Lucy turned away her head without answering. Something deep within her was softening her anger. She must fight to keep angry; and that was easy enough, she thought, if she could only keep in mind Slone’s opposition to her. Strangely, she discovered that it had been sweet to find him always governed by her desire or will.
“Maybe yo
u misunderstand,” he began, presently. And his voice was not steady. “I don’t forget I’m only—a beggarly rider. I couldn’t have gone into the Ford at all—I was such a ragamuffin—”
“Don’t talk like that!” interrupted Lucy, impatiently.
“Listen,” he replied. “My askin’ Bostil for you doesn’t mean I’ve any hope.… It’s just I want him an’ everybody to know that I asked.”
“But Dad—everybody will think that you think there’s reason—why—I—why, you ought to ask,” burst out Lucy, with scarlet face.
“Sure, that’s it,” he replied.
“But there’s no reason. None! Not a reason under the sun,” retorted Lucy, hotly. “I found you out here. I did you a—a little service. We planned to race Wildfire. And I came out to ride him.… That’s all.”
Slone’s dark, steady gaze disconcerted Lucy. “But, no one knows me, and we’ve been alone in secret.”
“It’s not altogether—that. I—I told Auntie,” faltered Lucy.
“Yes, just lately.”
“Lin Slone, I’ll never forgive you if you ask Dad that,” declared Lucy, with startling force.
“I reckon that’s not so important.”
“Oh!—so you don’t care.” Lucy felt herself indeed in a mood not comprehensible to her. Her blood raced. She wanted to be furious with Slone, but somehow she could not wholly be so. There was something about him that made her feel small and thoughtless and selfish. Slone had hurt her pride. But the thing that she feared and resented and could not understand was the strange gladness Slone’s declaration roused in her. She tried to control her temper so she could think. Two emotions contended within her—one of intense annoyance at the thought of embarrassment surely to follow Slone’s action, and the other a vague, disturbing element, all sweet and furious and inexplicable. She must try to dissuade him from approaching her father.

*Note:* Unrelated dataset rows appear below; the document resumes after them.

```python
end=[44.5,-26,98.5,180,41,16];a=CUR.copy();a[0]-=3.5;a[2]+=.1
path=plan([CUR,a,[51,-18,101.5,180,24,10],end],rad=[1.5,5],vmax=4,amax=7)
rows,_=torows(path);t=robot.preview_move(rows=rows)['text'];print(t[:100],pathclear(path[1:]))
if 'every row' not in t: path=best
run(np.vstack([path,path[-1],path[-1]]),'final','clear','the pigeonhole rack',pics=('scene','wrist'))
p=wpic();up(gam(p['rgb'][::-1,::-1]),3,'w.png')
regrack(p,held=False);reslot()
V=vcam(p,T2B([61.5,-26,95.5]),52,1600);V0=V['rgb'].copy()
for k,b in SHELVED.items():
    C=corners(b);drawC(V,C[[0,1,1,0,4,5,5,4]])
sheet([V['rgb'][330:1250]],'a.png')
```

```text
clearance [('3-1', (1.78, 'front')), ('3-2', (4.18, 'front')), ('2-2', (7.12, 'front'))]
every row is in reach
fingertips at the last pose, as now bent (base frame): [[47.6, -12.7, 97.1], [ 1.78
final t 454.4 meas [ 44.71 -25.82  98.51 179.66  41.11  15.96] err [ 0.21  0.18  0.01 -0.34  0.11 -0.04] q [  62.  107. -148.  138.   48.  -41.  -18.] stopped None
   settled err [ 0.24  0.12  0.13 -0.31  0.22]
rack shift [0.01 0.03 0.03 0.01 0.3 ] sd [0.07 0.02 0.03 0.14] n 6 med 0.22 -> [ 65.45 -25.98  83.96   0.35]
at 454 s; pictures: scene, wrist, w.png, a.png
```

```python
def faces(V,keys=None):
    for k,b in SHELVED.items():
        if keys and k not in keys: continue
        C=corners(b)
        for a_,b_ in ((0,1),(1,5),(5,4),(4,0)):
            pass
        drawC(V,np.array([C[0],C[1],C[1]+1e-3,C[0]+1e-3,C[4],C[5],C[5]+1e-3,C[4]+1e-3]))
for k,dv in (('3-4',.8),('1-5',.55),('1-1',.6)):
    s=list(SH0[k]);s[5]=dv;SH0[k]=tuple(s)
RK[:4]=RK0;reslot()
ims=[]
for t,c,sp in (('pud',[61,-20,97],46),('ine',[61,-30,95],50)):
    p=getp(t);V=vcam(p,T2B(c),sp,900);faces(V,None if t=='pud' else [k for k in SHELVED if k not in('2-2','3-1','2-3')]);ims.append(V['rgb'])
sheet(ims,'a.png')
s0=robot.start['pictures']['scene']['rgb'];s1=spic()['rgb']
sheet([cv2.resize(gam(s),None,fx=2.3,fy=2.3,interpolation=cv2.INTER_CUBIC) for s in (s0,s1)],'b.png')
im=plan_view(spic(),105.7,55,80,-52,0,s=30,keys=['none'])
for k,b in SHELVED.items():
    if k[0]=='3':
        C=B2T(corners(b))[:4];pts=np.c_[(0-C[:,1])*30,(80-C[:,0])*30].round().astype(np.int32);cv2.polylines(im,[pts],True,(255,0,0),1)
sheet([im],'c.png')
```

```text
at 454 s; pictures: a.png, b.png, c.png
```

“Please don’t go to Dad.” She put a hand on Slone’s arm as he stood close up to Wildfire.
“I reckon I will,” he said.
“Lin!” In that word there was the subtle, nameless charm of an intimacy she had never granted him until that moment. He seemed drawn as if by invisible wires. He put a shaking hand on hers and crushed her gantleted fingers. And Lucy, in the current now of her woman’s need to be placated, if not obeyed, pressed her small hand to his. How strange to what lengths a little submission to her feeling had carried her! Every spoken word, every movement, seemed to exact more from her. She did not know herself.